So, I can't believe I'm doing this, but the current state of affairs forces me to be an optimist and support the SEC, ESPN, and your telecom favorites (2 choose 1: Comcast & AT&T).

(1) ESPN College FB contracts may not be a bubble. Yes, NFL viewership is down & yes the theory that live football's audience is inelastic are showing cracks in the valuation assumptions. But, TV providers are getting better at providing customers with on-demand & streaming options and generating mobile & targeted ad revenue. It's less of a battle between cable provider and star networks than it use to be (when you own everything, why fight at all?). College educated folks + the 'ol so elusive tween demographics are valuable, yes (Idk, just what i hear).

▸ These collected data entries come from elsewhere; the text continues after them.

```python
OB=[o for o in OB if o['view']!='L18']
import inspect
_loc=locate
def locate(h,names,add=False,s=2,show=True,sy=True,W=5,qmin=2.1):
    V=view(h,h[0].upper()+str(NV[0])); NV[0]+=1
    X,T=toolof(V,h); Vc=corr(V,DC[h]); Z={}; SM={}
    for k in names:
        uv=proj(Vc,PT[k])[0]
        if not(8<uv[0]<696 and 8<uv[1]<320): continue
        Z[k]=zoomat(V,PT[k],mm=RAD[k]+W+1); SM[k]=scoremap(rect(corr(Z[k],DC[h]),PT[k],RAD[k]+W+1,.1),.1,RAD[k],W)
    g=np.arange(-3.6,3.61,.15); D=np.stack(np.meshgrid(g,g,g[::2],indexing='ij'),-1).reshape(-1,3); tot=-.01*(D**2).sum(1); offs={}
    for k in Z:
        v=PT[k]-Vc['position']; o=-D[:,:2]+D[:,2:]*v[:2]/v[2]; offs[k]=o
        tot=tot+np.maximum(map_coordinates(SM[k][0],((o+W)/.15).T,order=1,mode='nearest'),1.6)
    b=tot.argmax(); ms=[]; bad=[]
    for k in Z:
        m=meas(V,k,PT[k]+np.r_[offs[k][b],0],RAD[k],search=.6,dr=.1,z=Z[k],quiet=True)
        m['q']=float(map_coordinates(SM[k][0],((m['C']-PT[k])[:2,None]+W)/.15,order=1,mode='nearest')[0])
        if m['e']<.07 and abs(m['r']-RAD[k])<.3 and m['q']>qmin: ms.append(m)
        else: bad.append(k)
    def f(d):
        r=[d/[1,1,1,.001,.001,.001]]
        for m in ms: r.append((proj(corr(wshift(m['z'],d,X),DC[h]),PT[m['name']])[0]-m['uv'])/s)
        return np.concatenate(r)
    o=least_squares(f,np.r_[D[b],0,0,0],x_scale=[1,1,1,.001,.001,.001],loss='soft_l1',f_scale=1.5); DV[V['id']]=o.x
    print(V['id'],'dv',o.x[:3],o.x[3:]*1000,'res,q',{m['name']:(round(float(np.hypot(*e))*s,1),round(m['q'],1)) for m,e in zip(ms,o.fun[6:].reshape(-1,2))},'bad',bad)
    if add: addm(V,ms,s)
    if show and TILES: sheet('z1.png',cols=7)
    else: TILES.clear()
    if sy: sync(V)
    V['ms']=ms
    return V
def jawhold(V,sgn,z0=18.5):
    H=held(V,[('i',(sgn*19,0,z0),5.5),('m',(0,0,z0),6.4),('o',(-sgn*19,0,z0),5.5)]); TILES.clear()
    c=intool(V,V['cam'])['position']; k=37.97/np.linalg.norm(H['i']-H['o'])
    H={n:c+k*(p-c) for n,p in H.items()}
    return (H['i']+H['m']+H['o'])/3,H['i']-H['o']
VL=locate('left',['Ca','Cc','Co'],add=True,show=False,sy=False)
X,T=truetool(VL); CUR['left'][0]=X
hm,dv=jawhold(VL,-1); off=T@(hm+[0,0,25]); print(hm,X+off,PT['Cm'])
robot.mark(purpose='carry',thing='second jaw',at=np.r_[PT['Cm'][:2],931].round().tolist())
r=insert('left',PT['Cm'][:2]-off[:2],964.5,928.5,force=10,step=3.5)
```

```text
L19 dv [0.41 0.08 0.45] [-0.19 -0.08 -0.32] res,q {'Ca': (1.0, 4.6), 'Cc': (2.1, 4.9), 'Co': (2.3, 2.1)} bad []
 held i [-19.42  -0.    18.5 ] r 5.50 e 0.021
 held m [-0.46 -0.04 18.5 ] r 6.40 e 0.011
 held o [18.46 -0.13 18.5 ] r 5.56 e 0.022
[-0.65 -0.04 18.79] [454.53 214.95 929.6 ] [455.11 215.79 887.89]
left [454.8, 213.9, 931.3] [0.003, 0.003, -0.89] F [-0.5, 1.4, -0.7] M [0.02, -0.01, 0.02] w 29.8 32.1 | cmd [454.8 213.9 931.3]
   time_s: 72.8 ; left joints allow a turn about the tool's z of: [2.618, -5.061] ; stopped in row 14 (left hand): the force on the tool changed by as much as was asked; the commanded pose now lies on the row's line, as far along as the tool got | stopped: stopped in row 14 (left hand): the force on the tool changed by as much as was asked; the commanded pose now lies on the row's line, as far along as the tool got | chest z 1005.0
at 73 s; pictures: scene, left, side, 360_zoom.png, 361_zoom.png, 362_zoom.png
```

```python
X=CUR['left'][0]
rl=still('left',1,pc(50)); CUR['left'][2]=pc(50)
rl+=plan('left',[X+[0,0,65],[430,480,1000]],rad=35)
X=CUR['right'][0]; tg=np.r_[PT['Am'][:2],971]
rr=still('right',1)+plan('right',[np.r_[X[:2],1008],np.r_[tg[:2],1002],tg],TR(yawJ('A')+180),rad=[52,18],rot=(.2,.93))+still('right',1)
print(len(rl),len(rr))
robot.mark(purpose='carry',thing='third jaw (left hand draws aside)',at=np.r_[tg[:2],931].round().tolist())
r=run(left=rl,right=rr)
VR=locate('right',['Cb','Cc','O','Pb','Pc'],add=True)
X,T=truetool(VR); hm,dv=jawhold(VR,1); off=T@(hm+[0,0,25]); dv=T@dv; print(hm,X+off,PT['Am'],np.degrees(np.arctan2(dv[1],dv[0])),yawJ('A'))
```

(2) College football teams also have a positive net effect on alumni interactions with the school. Alumni go to games, which means they come to campus more often, which means they are more engaged with the university, which makes it easier to solicit money. Ask Emory's leadership what it's like trying to raise money from alumni when you don't have an engineering school or football team. No one donates money to their graduate school & no one wastes their trust fund on college donations (*assuming trust funds are the only source of income for Emory's liberal arts undergrads)

(3) College football is a big money business that's loosely regulated (or about to be, once the NCAA loses it's last mirage of power). I'm sure we can look at any number of other US industries and see a common path - blue chip assets will sore in value, causing a bubble somewhere in the low-high to middle & when it goes pop the blue chips will recover but the rest won't. I'm hoping GT's ACC affiliation keeps us in the blue chip range.

(4) Why doesn't GT do to college football what we've done to corporate america? (i.e. replace expensive, inefficient labor with technology). I'm not talking players. I'm talking coaches. I know CPJ's contract is reasonable. And this isn't a rant about him. I also know Watson currently doesn't do anything besides sell gimmicks. But that type of platform is actually perfect for college football play calling. Put sensors in players shoulder pads to get dynamic performance stats, use historical play calling data, factor in down and distance & opposing coach tendencies, and loop in a live feed analysis of the other team's formation/personnel/splits to predict the play. (hell, maybe even go the Pat's route & intercept some signals intelligence. j/k, but kinda not). From their, choose the play with the highest likely success rate. . . seriously, I'm not a data expert, but shouldn't this be like a thing? No way a human can be better than big data in this task, right? Assuming GT + IBM partner and run this program at no cost & GT only has to hire position coach + recruiters & staff, etc. - what's our cost savings? a couple million a year?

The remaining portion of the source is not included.